Athwajan-Stone-Quarry-photo-by-Umar-Asif-1

“Bastards,” an angry BJP lawmaker told a PDP minister at the peak of ruckus in the assembly on June 24, Friday, over SRO 105. “How people from Punjab can come to loot our resources. After all, what will happen to the Article 370?”

For a moment, it seemed a devil reciting the verses. But the pandemonium that had overtaken the house required fire-fighting. That day, BJP had fed lawmakers from across the political class information about a Chandigarh miner Mohan Pal Singh getting a lease over 40 hectors on Ravi river bed. Apparently, Congress and NC lawmakers with independents like Yousuf Tarigami and Hakim Yasin were, for a moment, un-manageable. Invoking Article 370, they all saw the grant of lease to the non-local on June 22, a definite bureaucratic conspiracy to weaken J&K’s special status.

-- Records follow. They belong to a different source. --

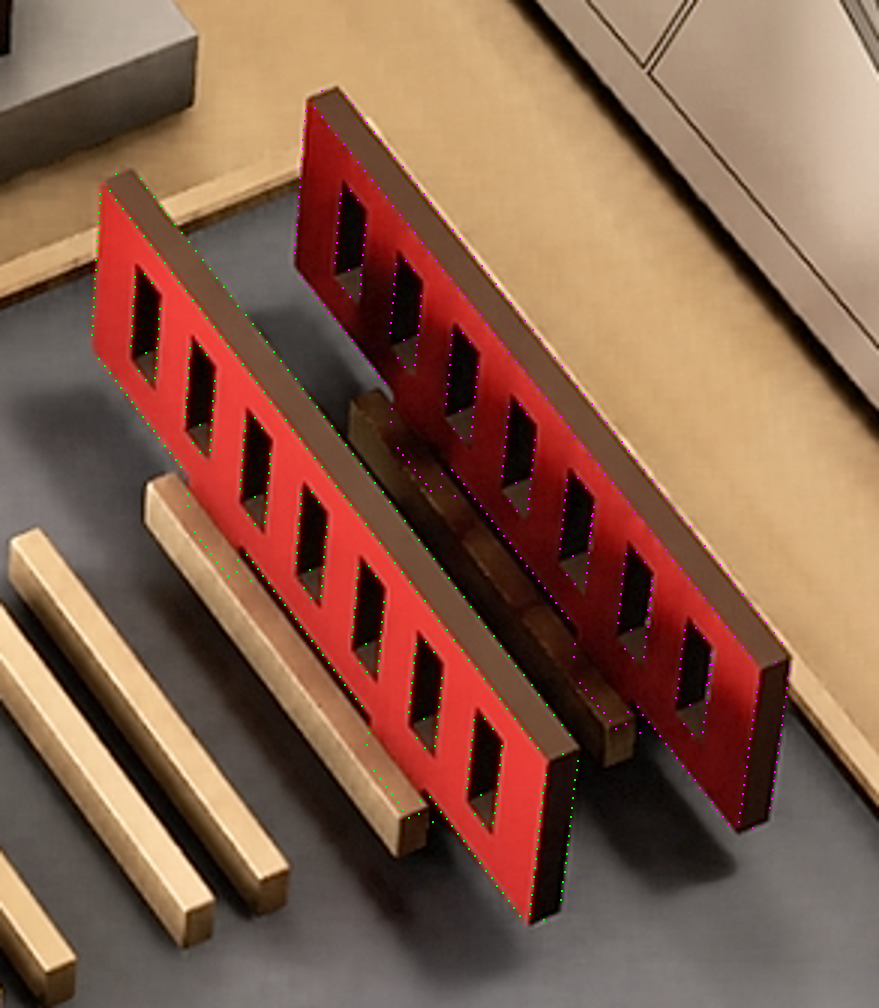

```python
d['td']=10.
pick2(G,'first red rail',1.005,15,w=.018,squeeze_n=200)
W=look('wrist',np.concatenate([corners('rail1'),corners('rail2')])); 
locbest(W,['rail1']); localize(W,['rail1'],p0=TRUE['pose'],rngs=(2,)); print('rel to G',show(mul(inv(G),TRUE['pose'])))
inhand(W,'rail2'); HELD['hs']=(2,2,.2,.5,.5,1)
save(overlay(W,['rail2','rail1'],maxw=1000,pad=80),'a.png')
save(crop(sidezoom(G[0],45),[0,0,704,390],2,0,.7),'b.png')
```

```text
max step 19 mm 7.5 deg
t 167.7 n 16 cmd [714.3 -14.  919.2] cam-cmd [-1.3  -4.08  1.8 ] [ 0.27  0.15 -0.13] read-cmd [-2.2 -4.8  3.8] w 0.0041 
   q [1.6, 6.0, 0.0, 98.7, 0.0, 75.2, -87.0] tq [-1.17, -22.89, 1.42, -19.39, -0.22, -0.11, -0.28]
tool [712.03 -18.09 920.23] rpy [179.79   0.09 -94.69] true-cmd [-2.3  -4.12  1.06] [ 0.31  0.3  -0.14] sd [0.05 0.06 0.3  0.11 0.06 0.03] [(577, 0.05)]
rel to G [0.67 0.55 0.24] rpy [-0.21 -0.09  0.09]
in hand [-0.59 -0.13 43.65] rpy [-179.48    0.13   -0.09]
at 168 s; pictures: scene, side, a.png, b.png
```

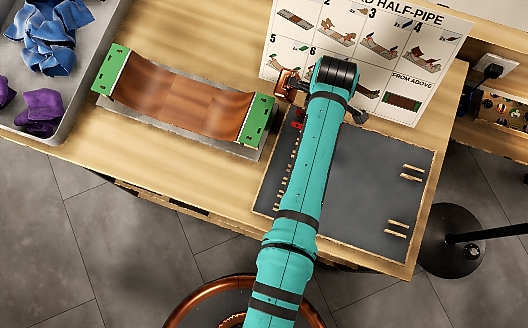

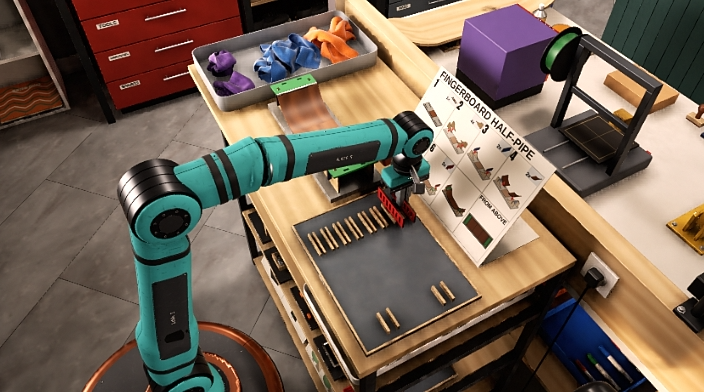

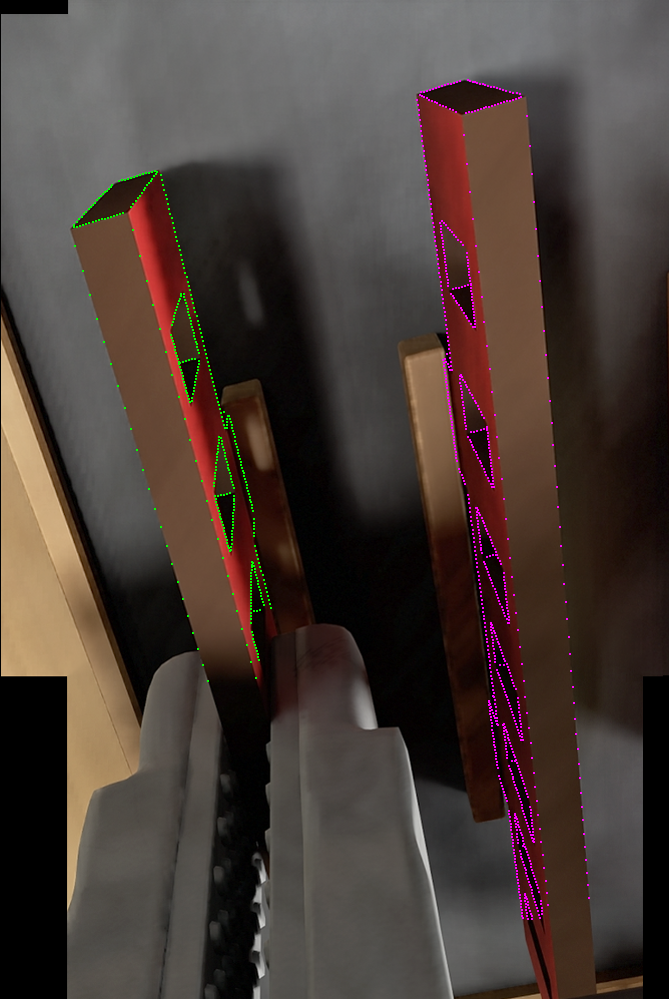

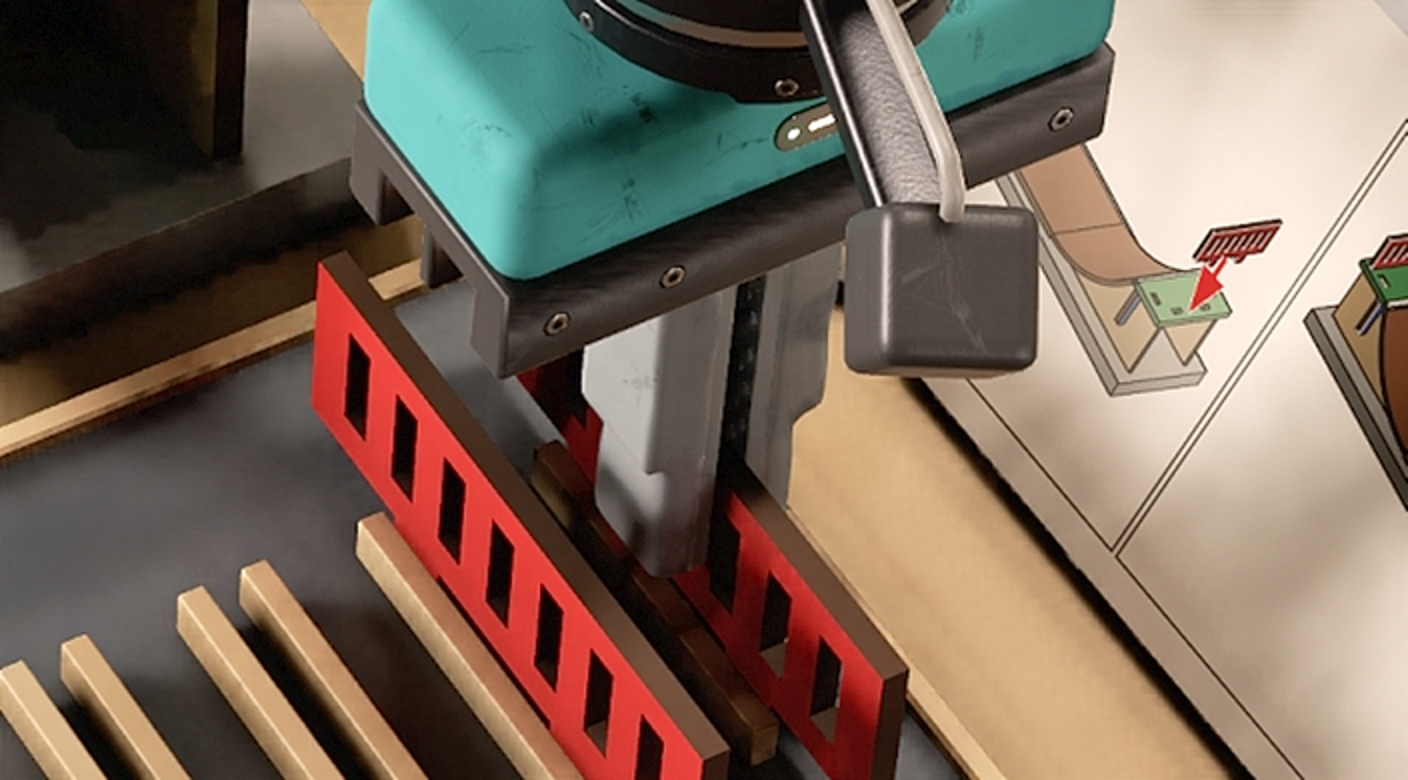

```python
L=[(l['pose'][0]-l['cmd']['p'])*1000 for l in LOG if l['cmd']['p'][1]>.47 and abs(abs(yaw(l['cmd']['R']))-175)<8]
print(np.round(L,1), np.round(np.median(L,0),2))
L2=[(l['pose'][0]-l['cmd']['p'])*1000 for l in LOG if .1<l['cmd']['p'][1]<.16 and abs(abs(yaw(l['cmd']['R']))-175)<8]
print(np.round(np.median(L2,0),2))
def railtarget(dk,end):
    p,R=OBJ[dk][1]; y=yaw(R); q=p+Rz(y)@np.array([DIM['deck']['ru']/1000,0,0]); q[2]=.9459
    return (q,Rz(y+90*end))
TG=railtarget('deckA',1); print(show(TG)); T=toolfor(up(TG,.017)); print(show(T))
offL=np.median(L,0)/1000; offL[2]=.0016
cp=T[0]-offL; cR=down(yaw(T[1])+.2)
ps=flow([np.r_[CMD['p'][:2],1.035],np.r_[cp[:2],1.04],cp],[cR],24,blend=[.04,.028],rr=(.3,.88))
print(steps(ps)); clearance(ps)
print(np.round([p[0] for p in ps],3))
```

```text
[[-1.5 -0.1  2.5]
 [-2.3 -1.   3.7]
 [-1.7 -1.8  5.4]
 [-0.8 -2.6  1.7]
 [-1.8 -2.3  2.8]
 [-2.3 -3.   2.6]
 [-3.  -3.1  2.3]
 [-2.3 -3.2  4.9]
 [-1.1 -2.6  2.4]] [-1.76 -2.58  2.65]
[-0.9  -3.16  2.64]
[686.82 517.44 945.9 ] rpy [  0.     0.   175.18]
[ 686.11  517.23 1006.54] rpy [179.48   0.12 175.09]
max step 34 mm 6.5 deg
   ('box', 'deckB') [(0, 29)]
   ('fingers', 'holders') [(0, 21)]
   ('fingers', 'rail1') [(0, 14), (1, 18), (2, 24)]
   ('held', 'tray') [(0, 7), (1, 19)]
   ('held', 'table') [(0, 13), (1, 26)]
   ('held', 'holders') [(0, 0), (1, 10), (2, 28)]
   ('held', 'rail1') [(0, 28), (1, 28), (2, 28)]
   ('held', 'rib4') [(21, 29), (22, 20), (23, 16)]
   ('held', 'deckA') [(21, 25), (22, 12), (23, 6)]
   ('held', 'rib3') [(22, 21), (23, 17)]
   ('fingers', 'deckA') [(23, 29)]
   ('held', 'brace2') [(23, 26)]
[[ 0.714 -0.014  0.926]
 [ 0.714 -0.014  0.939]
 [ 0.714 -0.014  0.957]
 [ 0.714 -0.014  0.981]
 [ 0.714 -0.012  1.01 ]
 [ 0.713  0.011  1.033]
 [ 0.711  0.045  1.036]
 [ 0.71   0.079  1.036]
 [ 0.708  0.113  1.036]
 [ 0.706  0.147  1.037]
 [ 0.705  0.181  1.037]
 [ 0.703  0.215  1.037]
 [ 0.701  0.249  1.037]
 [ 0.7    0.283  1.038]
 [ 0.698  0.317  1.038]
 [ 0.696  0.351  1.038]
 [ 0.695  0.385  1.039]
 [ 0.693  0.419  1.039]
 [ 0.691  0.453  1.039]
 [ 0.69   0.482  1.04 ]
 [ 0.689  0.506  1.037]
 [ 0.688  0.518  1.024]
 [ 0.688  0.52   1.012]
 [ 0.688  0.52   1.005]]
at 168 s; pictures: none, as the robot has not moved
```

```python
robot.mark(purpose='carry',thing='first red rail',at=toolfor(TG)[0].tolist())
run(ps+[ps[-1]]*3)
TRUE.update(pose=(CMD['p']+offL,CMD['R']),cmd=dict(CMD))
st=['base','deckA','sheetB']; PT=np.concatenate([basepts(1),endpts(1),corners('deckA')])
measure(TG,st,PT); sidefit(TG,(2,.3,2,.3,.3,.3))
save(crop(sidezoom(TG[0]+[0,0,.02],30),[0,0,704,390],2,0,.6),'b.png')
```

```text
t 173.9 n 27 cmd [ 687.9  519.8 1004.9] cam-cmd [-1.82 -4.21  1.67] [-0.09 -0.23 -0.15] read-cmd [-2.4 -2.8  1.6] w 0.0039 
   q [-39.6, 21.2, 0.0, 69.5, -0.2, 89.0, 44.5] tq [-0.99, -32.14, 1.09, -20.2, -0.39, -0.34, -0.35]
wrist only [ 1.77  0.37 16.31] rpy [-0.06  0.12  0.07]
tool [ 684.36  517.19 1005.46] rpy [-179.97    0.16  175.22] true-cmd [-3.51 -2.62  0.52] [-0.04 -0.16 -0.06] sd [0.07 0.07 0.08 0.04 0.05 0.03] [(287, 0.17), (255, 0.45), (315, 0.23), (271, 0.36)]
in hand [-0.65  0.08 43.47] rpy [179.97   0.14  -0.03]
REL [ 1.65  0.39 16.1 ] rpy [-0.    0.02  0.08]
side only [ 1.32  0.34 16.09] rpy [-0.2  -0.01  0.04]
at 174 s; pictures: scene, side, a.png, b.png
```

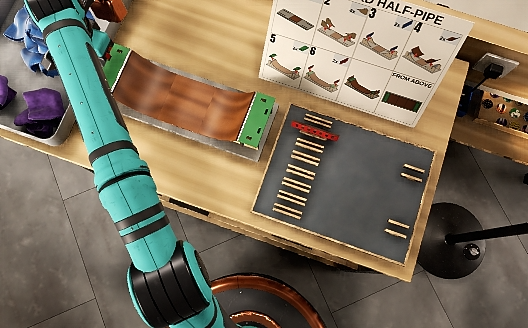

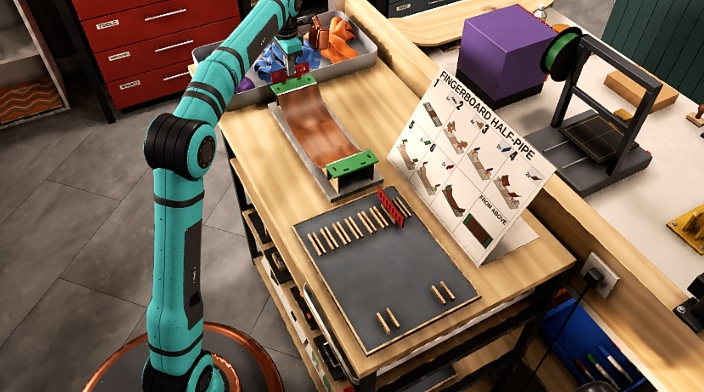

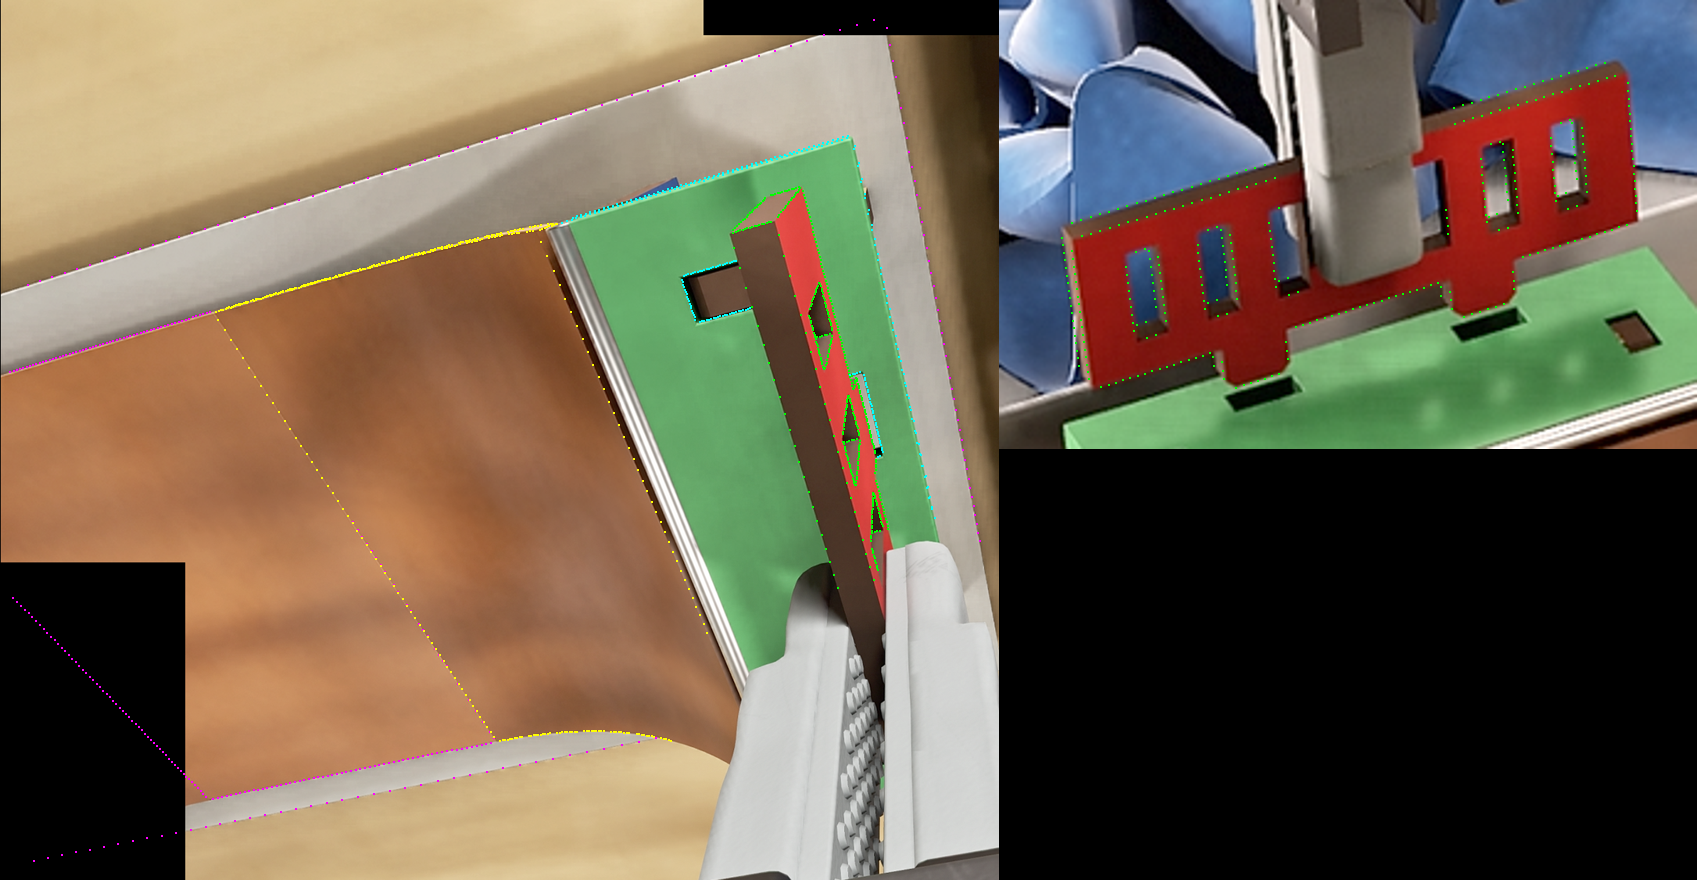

In the official gallery, officers felt squeezed to their chairs. Juniors would get up, move out and return with sullen faces. Top babus were hunting for the Industries Commissioner who had missed the sitting.

“How could it happen when a House Committee constituted already is looking into the issue?” Speaker Kavinder Gupta agreed to the noisy bench demands. “I direct that the contract be withdrawn.”

Major-Contributors-to-Public-KittyLawmakers wanted heads to roll. Mohammad Akbar Lone, the head of House Committee on SRO 105 sounded clear: those responsible for granting the contract “in back date” must be placed under suspension and the breach of privilege motion must move against them for compromising the prestige of the House. For a moment it seemed as if the Chander Prakash Ganga led ministry would be blown up. Personally, he fumbled and trembled in his frequent responses.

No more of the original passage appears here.